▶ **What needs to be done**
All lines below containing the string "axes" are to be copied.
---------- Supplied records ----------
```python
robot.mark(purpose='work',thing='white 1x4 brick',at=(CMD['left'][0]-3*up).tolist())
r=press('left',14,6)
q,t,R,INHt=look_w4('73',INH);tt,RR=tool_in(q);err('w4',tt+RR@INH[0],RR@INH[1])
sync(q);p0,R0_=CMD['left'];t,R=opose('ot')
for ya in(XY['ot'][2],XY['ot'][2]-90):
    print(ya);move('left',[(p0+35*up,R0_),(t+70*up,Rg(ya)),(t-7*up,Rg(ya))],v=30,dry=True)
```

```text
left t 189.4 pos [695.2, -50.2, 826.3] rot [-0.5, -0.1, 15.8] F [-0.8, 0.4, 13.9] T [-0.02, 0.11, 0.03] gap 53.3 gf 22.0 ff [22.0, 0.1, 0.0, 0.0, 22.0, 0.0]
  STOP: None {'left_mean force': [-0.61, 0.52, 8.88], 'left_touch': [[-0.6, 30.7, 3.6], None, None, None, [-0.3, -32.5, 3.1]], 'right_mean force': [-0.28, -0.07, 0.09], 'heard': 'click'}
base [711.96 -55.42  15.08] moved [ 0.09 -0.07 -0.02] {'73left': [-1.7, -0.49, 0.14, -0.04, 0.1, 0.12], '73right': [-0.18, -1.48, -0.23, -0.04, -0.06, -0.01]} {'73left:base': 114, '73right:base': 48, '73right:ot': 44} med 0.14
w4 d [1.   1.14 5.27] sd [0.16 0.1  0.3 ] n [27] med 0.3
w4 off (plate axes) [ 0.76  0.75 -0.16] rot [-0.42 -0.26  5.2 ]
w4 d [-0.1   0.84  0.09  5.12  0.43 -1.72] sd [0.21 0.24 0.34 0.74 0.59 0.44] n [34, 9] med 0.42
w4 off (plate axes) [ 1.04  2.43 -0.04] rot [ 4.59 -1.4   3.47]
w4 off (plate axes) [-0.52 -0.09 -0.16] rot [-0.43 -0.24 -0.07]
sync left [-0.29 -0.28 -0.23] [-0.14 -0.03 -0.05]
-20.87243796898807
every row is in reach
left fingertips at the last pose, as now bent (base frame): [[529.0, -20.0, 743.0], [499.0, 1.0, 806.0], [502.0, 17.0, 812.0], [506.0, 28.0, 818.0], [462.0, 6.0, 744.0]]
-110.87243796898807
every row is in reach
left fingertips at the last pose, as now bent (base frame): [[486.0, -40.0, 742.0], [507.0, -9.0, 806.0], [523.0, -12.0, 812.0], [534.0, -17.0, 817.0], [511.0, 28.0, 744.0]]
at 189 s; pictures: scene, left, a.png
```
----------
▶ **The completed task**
w4 off (plate axes) [ 0.76  0.75 -0.16] rot [-0.42 -0.26  5.2 ]
w4 off (plate axes) [ 1.04  2.43 -0.04] rot [ 4.59 -1.4   3.47]
w4 off (plate axes) [-0.52 -0.09 -0.16] rot [-0.43 -0.24 -0.07]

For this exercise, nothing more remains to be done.